Monday, October 1, 2018

CHS Settles HMA Kickback Case with Feds for $262 million


The Justice Department settled a fraudulent billing case with Community Health System's HMA for $262 million. 

Between 2009 and 2012, two former HMA hospitals, Lancaster Regional Medical Center and Heart of Lancaster Medical Center in Pennsylvania, billed federal health care programs for services referred to the hospitals by individual physicians and physician groups.  According to the government, HMA compensated these physicians and physician groups through complex kickback arrangements in exchange for a patient referral stream. In one instance, HMA bought two businesses from a physician group for grossly inflated amounts.  HMA also paid that same physician group under a contract that was styled as payment for services that were never performed or that neither party ever had any intention of performing. In another instance, HMA paid a local surgeon exorbitantly more than the fair market value of his services.  According to the government, these arrangements were intentionally structured to disguise payments which were, in actuality, payments for patient referrals, not for legitimate services
President Obama appointed White House Health Reformer Nancy Ann Deparle in March 2009.  Her for-profit health care credentials included serving on the board of Legacy Hospital Parnters, which is incestuously related to Community Health Systems (CHS) through Chairman Denny Shelton.  Community Health Systems bought HMA in 2014 after buying Shelton's Triad Hospitals in 2008.

Greed drives unethical behavior, in healthcare as in finance.   Australians have awakened to this fact.

A royal commission this year, the country's highest form of public inquiry, has exposed widespread wrongdoing in the industry.  It released an interim report on Friday, condemning an industry which it said valued profit over people.  The Australian government called the report a "scathing" assessment.  "[The report] shines a very bright light on the poor behaviour of our financial sector," Treasurer Josh Frydenberg said.  "Australians expect and deserve better."
Former Medicare Chiefs consistently arise from the for-profit healthcare industry and return to their swampy roots afterwards.    Former Medicare Chief Gail Wilensky sold nursing home giant Manorcare to The Carlyle Group as a board member.  Wilensky set up a structure that would prevent patients being harmed by Manorcare's PEU ownership.  It did not prevent Carlyle from bleeding the company for well over $6 billion in cash before completely bankrupting it. 
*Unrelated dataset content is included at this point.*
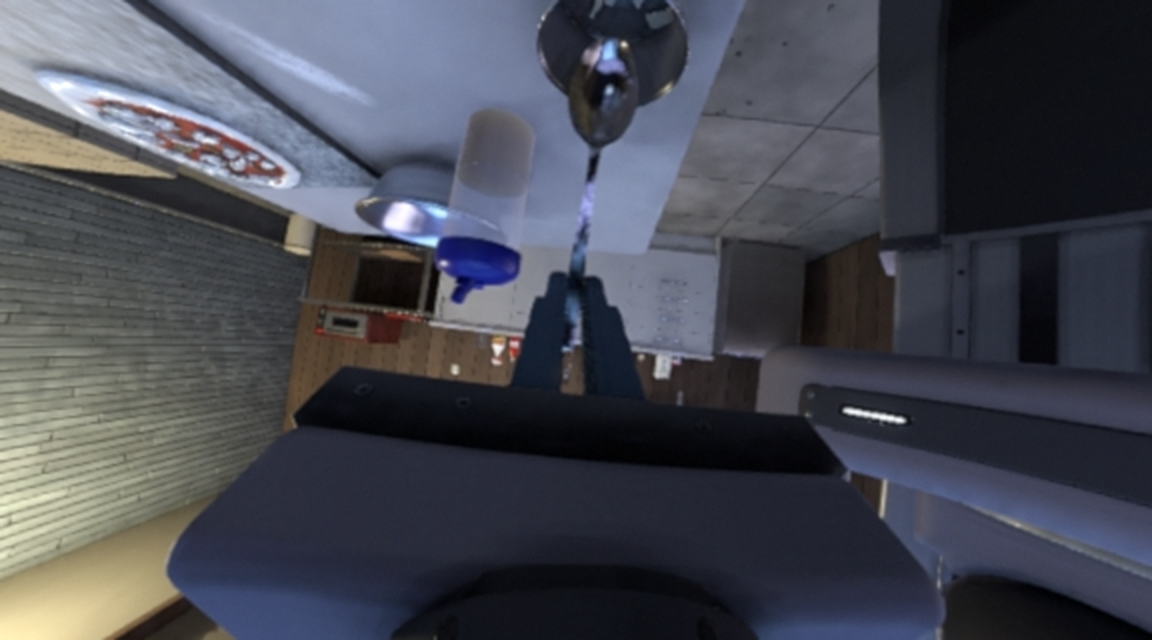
Nancy Ann Deparle returned to her PEU roots with Consonance Capital after designing greed focused PPACA.  Just days ago Bloomberg reported:

A new federal watchdog report warns that privately run Medicare health plans used by millions of older Americans may be improperly denying patients medical care.

Federal auditors have found “widespread and persistent problems related to denials of care and payment in Medicare Advantage,” the privately administered plans that insure more than 20 million people, according to the report from the Health and Human Services Office of Inspector General.
For-profit healthcare companies have internal incentive programs which distort behavior, as in the case of HMA.

According to the Justice Department, HMA, beginning in 2008, defrauded government healthcare programs like Medicare and Medicaid by illegally pressuring and inducing doctors into increasing the number of emergency department patient admissions.  Those admissions were made without regard to whether the they were medically necessary, prosecutors said.
PPACA instituted a complex series of pay for performance initiatives, HAC, HRRP, VBP, VM, MIPS, APM, MACRA, which drive similar bad behavior.  Reward/punishment systems distort behavior to achieve the reward and/or avoid the negative.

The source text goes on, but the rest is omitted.